The Boston Globe has an editorial in the Sunday paper today about the cost of buying a home, and how it’s expensive. At least, expensive, in their opinion. They use data presented by the Center for Housing Policy, a Washington DC think-tank.
However, as is often the case with those with an agenda, they are selective in the data they use, in order to make their point. And, their point is, people can’t afford to buy a home.
If you do an in-depth analysis of the data, however, you’ll find great big holes in their argument.
Experts recommend that your housing expense be less than 30% of your gross income. If a nurse working in downtown Boston makes the median annual income of $61,000 and the median cost of a home in Boston is $335,000, the Globe says, it follows that a nurse cannot afford to buy a home.
Maybe a single person making $61,000 couldn’t afford a two-bedroom home in Back Bay, but is it possible that a single person making $61,000 could find a one-bedroom condo to live in, somewhere else, within their price range? They don’t say. They use gross generalities to make their point.
There are more holes in their argument.
Everyone always talks about how the cost of housing shouldn’t be more than 30% of your income. Good enough. But you should analyze your actual (real) cost of housing.
Here’s an example: If you buy a $335,000 home, and put down 10%, or $33,500, you’d be getting a $300,000 mortgage (I’m rounding).
Your $300,000 mortgage would run you about $1,800 at today’s fixed-rate 30-year jumbo mortgage loan rate of 6%. Add to that your property tax ($300 per month) and your condo fee (if you’re buying a condo) of $200 (should be less) and you’re at $2,300. However, you need to reduce your annual housing cost by the very generous tax deduction for interest paid on your mortgage (you’d pay about $17,880 in interest, in the first year), which could be about $4,800, or $400 per month. You also get a resident exemption on your Boston property taxes, of about $1,200 each year, or $100 per month. Therefore, your monthly housing cost is back to about $1,800.
That’s 36% of your monthly income.

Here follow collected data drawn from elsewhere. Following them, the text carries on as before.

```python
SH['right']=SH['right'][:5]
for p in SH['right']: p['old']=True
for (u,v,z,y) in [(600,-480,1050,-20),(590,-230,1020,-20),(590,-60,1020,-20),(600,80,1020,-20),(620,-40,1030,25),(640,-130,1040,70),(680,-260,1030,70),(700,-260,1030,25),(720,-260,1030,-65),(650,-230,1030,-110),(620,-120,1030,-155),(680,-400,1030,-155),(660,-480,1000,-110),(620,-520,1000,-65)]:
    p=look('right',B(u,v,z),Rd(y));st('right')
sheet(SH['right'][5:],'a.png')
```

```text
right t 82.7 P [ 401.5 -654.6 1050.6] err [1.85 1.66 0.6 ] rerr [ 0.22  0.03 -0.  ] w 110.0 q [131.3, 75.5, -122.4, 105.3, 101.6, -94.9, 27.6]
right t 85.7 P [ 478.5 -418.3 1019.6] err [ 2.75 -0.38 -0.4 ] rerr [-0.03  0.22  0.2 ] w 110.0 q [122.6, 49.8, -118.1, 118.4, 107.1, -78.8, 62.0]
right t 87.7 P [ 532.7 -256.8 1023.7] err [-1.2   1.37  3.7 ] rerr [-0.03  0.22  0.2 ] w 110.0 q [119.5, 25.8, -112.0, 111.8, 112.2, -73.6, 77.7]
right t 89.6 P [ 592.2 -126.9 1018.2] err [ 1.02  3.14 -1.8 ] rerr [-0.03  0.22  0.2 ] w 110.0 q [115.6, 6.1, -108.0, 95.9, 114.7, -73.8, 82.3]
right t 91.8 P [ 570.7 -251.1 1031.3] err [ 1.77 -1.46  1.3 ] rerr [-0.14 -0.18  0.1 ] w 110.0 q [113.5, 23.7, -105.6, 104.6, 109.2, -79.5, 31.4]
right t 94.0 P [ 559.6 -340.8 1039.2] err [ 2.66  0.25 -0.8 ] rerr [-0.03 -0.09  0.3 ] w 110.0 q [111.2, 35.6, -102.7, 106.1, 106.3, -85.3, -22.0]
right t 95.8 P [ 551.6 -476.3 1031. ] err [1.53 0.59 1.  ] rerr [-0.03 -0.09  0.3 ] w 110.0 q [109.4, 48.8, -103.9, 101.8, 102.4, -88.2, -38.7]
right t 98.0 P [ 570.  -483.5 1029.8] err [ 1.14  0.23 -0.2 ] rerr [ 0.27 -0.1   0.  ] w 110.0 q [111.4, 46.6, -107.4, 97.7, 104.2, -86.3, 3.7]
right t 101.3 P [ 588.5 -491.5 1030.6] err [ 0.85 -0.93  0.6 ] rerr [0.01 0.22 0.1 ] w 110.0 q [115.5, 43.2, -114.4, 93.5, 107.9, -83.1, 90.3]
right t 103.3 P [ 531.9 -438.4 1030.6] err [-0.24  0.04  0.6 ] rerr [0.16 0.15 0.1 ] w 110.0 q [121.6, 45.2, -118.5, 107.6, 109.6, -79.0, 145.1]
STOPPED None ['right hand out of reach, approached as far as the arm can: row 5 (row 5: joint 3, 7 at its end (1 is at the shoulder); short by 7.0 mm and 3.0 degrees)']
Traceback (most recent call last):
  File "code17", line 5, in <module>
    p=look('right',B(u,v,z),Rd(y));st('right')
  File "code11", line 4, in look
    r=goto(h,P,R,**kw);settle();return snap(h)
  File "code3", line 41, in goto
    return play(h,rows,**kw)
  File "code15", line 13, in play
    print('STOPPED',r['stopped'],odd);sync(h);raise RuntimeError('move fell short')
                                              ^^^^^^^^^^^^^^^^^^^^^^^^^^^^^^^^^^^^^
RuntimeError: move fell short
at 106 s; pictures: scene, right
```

Not 30%, of course, but not too bad.
Now, of course, that’s a single person making the median income, buying a median priced home, not a single person buying a median priced one-bedroom condo in an outer-neighborhood of Boston (JP, Roslindale, West Roxbury, Dorchester, Roxbury, South Boston, Allston, or Brighton), which might be considerably less.
Another hole is, it’s one thing to say home prices have risen by 20% from 2003 to 2005, while incomes have stagnated, but you also need to include in your comparison the interest rates during that time period.
For example: Today’s $336,000 home would have cost $280,000 in 2003 (if you use their 20% increase figure).
Using bankrate.com’s historical rate chart, I see that the average national rate of a 30-year fixed mortgage loan was 6% in 2003 (I used the jumbo rate in my earlier example, because I forgot you don’t need a jumbo rate). The chart says the average national rate of a 30-year fixed mortgage loan now is 5.4%.
Suppose that, three years ago, a nurse was making $55,000. The nurse would need to spend $280,000 to buy the median-priced home. This means, with 10% down, his/her loan payment would be $1,510 per month. Today, based on a 3% salary increase for each of the past three years, the same nurse would be making $59,500, and would need to spend $335,000 to buy the median-priced home. This means, with 10% down, his/her loan payment would be $1,693 per month.
The nurse would be paying $183 per month more in mortgage loan payments in order to purchase the same home, three years later.
However, the nurse is grossing $375 more, per month.
Therefore, today, the nurse is spending LESS per month on housing, than three years ago – $192 less, per month.
In my opinion, anyone of any means can afford to buy a place to live, somewhere in the City.
Boston Globe Editorial
Got money? That’s the increasingly pressing question facing Americans who want to buy homes. Median housing prices have risen 20 percent nationally from 2003 to 2005, but salaries are lagging, according to research from the Center for Housing Policy, a nonprofit organization in Washington.
The center puts human faces on the problem by comparing earnings in 63 occupations with median housing costs in 183 metropolitan areas. A website creates graphs that show who can afford what, assuming people spend 30 percent of their income on housing.
For example, the median income of registered nurses living in Boston is just over $61,000. But to afford a house in Boston, where the median price is $335,000, a nurse would have to earn $112,581.
One solution is to add another income by getting married — to someone earning about $52,000. But based on median salaries, this could mean refusing to wed a number of workers, including police officers, accountants, carpenters, electricians, and plumbers.